With diminishing complexity in the nervous system, the actual decision should become easier and easier to pinpoint, and eventually it might converge on a single cell. This is in fact what has been found in the Aplysia, a sea slug with a fairly simple and very well-characterised nervous system, and a common model organism in neuroscience. A neuron called B51 has been shown to make the decision to carry out feeding behaviour. Successful feeding is rewarded by dopaminergic signaling from the esophagus back to neuron B51. This is known in psychology as operant conditioning, meaning roughly that the organism learns from the consequences of its behavior.

A recent paper by Fred Lorenzetti and co-workers in the journal Neuron begins to shed light on how decision-making is carried out by neuron B51. Lorenzetti and his colleagues found that reward of the feeding behavior led to changes in the membrane structure of the neuron, reducing the threshold for firing and therefore making it more probable that feeding behavior will be initiated. They were also able to block the activities of a few intracellular proteins, and found two protein kinases that were crucial for operant conditioning to take place.
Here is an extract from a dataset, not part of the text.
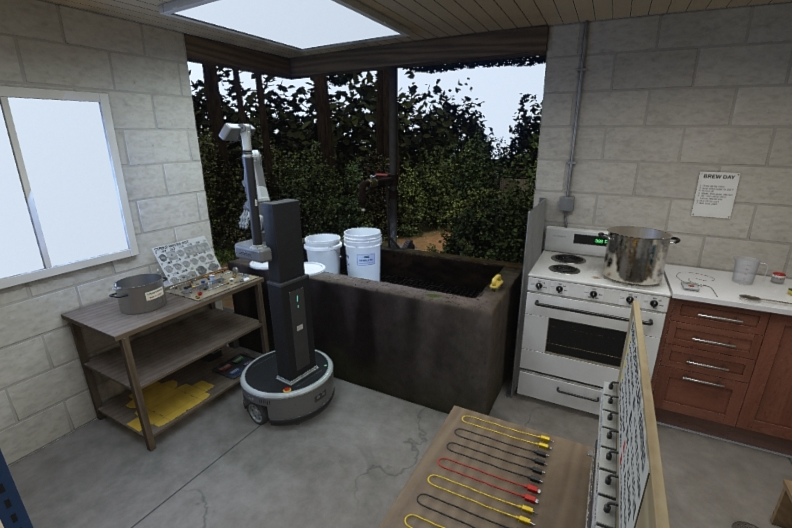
We can attribute meaning to these biochemical changes. In its context, a reduced firing threshold of neuron B51 probably means that there is a greater abundance of food in the environment. This piece of knowledge is a part of the internal representation of the outside world. And this particular cell possesses enough complexity to both carry this part of the internal representation and function as a decision generator on its own!
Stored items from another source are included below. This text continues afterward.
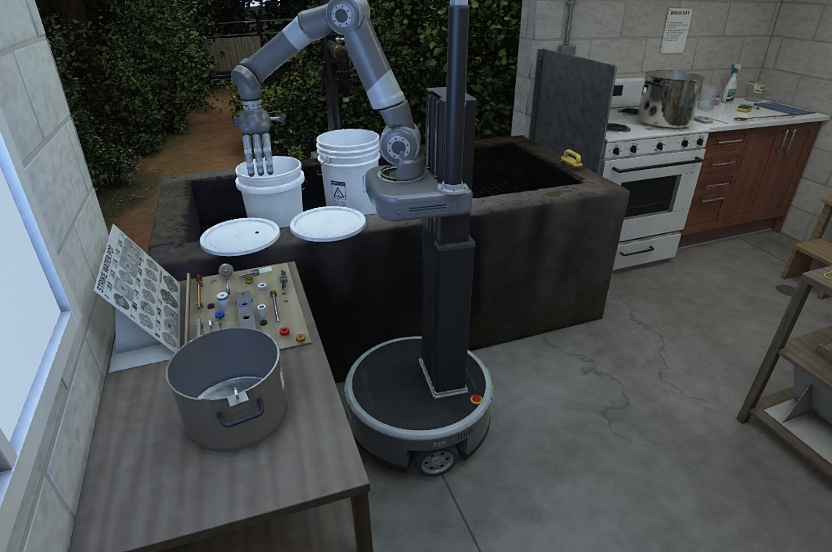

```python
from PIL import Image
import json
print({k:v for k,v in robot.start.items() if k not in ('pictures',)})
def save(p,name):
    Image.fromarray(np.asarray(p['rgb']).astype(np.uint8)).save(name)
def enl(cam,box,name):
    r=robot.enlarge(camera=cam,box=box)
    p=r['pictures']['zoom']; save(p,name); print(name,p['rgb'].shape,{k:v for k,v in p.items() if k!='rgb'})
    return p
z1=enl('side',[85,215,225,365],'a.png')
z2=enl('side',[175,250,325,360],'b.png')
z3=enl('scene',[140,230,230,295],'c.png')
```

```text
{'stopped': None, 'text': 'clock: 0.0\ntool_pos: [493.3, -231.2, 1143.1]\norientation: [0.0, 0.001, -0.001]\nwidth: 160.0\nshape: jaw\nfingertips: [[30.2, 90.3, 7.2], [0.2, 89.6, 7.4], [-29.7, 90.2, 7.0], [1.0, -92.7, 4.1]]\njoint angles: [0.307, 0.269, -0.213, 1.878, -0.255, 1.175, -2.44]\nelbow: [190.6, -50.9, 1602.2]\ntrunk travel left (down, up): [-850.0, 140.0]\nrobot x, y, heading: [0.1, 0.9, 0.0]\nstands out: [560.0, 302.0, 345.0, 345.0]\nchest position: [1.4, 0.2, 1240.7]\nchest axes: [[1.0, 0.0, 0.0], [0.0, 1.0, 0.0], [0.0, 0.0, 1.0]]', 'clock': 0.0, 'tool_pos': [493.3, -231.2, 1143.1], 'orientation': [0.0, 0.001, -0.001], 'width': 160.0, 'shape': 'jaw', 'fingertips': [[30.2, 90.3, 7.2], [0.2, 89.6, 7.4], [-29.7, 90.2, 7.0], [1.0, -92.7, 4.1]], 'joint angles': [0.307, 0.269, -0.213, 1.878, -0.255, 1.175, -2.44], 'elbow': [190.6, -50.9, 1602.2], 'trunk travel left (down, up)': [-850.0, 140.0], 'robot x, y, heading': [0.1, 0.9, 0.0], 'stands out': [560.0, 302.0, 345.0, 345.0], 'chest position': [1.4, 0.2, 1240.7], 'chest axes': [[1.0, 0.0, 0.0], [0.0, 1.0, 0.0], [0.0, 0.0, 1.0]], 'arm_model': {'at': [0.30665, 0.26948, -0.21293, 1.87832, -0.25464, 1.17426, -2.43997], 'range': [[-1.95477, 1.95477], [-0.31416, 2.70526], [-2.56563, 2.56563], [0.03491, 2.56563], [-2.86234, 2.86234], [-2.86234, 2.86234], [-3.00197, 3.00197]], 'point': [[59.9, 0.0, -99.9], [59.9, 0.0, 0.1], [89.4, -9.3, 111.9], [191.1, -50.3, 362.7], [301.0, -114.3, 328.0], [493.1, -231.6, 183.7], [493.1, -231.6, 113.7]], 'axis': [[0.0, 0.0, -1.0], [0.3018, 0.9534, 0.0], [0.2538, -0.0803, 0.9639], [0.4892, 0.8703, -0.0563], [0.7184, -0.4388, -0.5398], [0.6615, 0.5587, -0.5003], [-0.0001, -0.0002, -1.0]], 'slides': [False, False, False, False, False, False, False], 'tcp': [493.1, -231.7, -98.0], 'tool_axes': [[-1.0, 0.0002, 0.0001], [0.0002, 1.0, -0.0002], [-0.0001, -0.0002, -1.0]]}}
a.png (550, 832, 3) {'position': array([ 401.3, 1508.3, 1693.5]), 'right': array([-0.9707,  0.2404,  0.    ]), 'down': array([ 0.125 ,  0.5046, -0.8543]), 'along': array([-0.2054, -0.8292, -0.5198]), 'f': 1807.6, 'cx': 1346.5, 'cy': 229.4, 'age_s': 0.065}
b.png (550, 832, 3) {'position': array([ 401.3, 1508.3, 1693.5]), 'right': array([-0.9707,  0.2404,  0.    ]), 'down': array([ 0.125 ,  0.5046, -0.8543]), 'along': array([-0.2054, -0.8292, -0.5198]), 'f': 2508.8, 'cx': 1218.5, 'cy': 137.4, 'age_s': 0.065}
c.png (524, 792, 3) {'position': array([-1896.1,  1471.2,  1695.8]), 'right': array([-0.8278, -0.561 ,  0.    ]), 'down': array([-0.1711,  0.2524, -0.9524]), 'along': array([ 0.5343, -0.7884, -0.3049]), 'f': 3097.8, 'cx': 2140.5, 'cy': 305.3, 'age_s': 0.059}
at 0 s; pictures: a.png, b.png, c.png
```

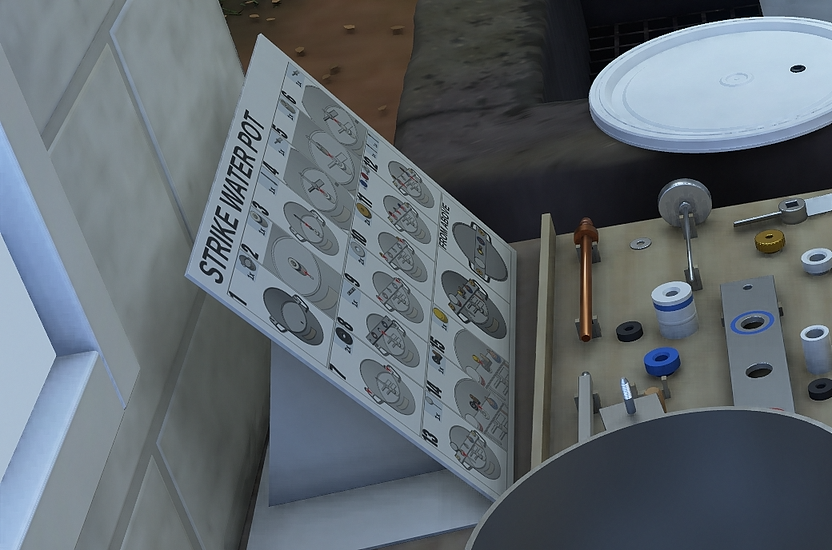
Of course, since the cell is part of the neural network this doesn’t mean that a network-centered view is any less correct or useful. The information processing of neuron B51 can only be made meaningful in the context of its neuronal connections. And it is not necessary to know, from a network-perspective, which specific changes in the cell that are underpinning the cell’s altered electrical activity. And finally, as a caveat, I should add that much is still unknown about the regulation of neuron B51. This model may well have to be questioned in the light of future evidence.

But this story illustrates three important things:

  • That a single cell can be capable of making decisions

  • That the internal workings underlying decision-making in the cell are attracting attention, although more from neurobiologists than from cell biologists.

  • That the decisions of single cells in multicellular organisms may require other cells to decode the decision and translate it into behavior, which means that the decision is only meaningful in that highly specific context.